LOS CUADROS DE AGOSTO (2018)


El cierre temporal pero prolongado (tres años ya) del Museo de Bellas Artes de Budapest me llevó, en mi reciente viaje a la capital húngara, a saciar mi ansia de pintura en la Galería Nacional. Fue una compensación de la que estoy más que satisfecha: visitar este museo supone hacer un recorrido por el arte húngaro, tan poco familiar para mí hasta ahora, desde la Edad Media hasta la actualidad. Uno de los pocos pintores a los que conocía antes de encontrármelo allí es Károly Ferenczy (1862-1917), probablemente el que más presencia tiene en la Galería. Entre las obras de este autor allí expuestas, me quedo con Chicos tirando piedras al río. Lo primero que me llamó la atención en este cuadro y otros de la misma etapa de su autor es el predominio de colores fríos, la extraña claridad que envuelve la escena y que dota a un momento cotidiano de una sorprendente trascendencia. A pesar del carácter dinámico de su título, Ferenczy elige disponer a los tres protagonistas en posiciones estáticas, antes o después de la acción de lanzar piedras. Los chicos parecen así suspendidos en una realidad al margen del tiempo, en un universo de blancos y grises, en el que la única nota de color vivo –el pañuelo rojo del cuello de uno de ellos— evoca un mundo de movimiento, ruido y agitación que queda fuera de los límites del lienzo. Precisamente hacia ese mundo exterior y ajeno se dirigen las miradas de dos de los muchachos, pero tenemos la impresión de que uno y otro, con sus respectivas actitudes desafiante y reflexiva, están atisbando algo más allá de la simple trayectoria de una piedra sobre la superficie del agua. ¿El porvenir, tal vez?

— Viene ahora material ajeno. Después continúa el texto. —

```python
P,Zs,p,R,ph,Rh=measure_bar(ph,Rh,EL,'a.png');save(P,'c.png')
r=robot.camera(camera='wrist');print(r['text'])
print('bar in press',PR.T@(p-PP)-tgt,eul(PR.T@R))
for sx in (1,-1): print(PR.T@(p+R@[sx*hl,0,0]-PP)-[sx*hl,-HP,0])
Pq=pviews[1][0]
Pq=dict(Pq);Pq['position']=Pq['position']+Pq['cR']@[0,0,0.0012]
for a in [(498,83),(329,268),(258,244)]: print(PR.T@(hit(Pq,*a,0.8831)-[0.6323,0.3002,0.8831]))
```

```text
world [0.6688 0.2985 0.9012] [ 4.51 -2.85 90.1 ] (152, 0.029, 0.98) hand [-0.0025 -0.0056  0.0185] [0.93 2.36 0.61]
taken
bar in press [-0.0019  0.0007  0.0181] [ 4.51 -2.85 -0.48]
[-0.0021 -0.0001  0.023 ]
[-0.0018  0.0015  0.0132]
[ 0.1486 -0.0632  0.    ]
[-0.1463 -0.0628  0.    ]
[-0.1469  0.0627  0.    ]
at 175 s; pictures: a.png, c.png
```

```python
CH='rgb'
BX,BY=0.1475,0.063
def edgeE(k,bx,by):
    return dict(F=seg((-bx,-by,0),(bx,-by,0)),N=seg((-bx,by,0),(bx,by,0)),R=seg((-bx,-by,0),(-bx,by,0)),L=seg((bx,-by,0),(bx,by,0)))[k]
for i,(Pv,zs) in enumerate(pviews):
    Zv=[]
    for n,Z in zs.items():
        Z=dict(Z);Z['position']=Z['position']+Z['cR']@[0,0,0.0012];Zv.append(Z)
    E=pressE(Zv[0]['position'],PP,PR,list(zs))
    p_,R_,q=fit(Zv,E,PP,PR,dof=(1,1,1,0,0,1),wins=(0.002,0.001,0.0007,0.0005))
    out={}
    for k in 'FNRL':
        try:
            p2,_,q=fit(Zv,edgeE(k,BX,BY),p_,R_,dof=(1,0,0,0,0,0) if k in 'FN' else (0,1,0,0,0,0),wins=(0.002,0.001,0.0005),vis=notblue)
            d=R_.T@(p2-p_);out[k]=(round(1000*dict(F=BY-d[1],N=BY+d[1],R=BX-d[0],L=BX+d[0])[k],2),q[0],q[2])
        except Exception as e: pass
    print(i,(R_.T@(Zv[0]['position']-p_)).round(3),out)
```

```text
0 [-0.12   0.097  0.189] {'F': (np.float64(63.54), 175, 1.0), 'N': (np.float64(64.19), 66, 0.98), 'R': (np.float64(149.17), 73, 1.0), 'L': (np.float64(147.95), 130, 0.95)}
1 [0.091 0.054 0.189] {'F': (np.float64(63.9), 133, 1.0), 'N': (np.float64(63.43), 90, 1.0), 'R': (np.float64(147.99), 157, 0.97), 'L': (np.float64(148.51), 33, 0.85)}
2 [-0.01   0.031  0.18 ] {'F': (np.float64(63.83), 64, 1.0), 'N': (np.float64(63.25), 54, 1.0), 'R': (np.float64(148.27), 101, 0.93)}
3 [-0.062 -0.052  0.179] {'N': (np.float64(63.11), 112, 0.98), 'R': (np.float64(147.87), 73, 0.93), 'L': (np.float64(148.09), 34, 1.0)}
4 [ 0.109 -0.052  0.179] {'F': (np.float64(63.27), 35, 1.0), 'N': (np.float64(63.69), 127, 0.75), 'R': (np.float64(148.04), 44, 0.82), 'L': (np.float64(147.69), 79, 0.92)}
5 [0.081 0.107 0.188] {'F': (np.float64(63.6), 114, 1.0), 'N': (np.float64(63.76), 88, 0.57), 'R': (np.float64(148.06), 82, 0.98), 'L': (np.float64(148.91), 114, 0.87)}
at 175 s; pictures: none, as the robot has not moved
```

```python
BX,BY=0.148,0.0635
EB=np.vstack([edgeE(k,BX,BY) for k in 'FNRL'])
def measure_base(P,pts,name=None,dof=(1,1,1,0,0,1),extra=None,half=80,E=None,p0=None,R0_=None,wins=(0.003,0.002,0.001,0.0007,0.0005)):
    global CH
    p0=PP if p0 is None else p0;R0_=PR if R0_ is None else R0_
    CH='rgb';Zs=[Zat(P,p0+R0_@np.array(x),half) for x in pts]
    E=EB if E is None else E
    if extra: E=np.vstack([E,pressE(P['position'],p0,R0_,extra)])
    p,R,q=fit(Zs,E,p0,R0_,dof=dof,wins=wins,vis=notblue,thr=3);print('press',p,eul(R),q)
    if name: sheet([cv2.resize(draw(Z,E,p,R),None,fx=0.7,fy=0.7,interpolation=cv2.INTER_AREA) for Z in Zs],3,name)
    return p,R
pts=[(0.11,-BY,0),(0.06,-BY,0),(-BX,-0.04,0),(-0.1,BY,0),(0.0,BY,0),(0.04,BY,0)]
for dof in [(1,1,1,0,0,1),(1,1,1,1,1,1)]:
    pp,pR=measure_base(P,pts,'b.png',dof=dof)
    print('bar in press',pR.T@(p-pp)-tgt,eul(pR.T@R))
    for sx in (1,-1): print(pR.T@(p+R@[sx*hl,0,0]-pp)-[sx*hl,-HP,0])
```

Uno de los emblemas de la Galería Nacional de Budapest es Mujer con velo negro de József Rippl-Rónai. Este es uno de los pocos artistas húngaros que yo conocía antes de mi visita a dicho museo; de hecho, no es la primera vez que traigo un cuadro suyo a esta sección. Rippl-Rónai viajó a París con poco más de veinte años y ese viaje marcó sin duda su carrera pictórica. Es ―dicho desde mi conocimiento más que parcial― el más francés de los pintores húngaros de su tiempo; su obra está traspasada por la libertad de pincelada de los movimientos franceses de finales del XIX y sus modelos femeninos poseen la fuerza y la melancolía de las mujeres de Toulouse-Lautrec. Esta dama vestida de negro desprende una fascinación tan fuerte que uno puede pasarse largo tiempo contemplándola. Su sonrisa indefinible y el enigma de su mirada, posada en un punto impreciso, es alimento más que suficiente para cualquier imaginación. ¿En qué piensa, a quién espera, dónde se encuentra? Las respuestas a estas preguntas podrían dar origen, sin duda, a innumerables historias distintas. El autor acrecienta el toque de misterio envolviendo a su modelo en un torbellino de líneas que se desprenden de su tocado. Aislada en un espacio indeterminado y en sus propios pensamientos, esta desconocida ejerce sobre mí una atracción tan irresistible que siempre deseo espiarla una vez más, en busca de la clave secreta que se me escapa. Un detalle curioso: en un museo poco dotado de asientos para los visitantes, la sala de Rippl-Rónai tiene un banco que permite contemplar con calma a esta y a otras de sus enigmáticas mujeres. No me parece una casualidad.


Con cierta frecuencia, el título es la pieza definitiva que permite interpretar por completo el sentido de un cuadro. Así sucede en el presente caso. La raíz de la aflicción de los dos personajes plasmados en este lienzo por el pintor húngaro István Csók queda aclarada por el conciso y contundente título: Huérfanas. En su larga vida (casi un siglo) a caballo entre el XIX y el XX, Csók desarrolló una obra de temática variada (retratos, paisajes, desnudos, escenas costumbristas) con una técnica colorida y de pincelada suelta, cercana al impresionismo. Este cuadro en concreto me conmovió hondamente al descubrirlo en la Galería Nacional de Budapest. Esquivando la sensiblería a la que el tema habría podido conducir fácilmente, Csók crea una escena emocionante en su sobriedad. Las dos protagonistas encarnan sendas actitudes frente al desamparo: el derrumbe absoluto, el dolor contenido. La identificación sentimental con ellas es inevitable; estas dos muchachas sin familia apelan a la parte más vulnerable de cada uno de nosotros. Circulan por la red varias reproducciones de este cuadro, totalmente distintas entre sí en cuanto a la gama cromática. He elegido la que me parece más fiel al original, aunque tal vez me estén jugando una mala pasada la memoria y la subjetividad. En esta etapa de mi vida de omnipresencia de azules, no es extraña mi emoción frente a un cuadro azul más.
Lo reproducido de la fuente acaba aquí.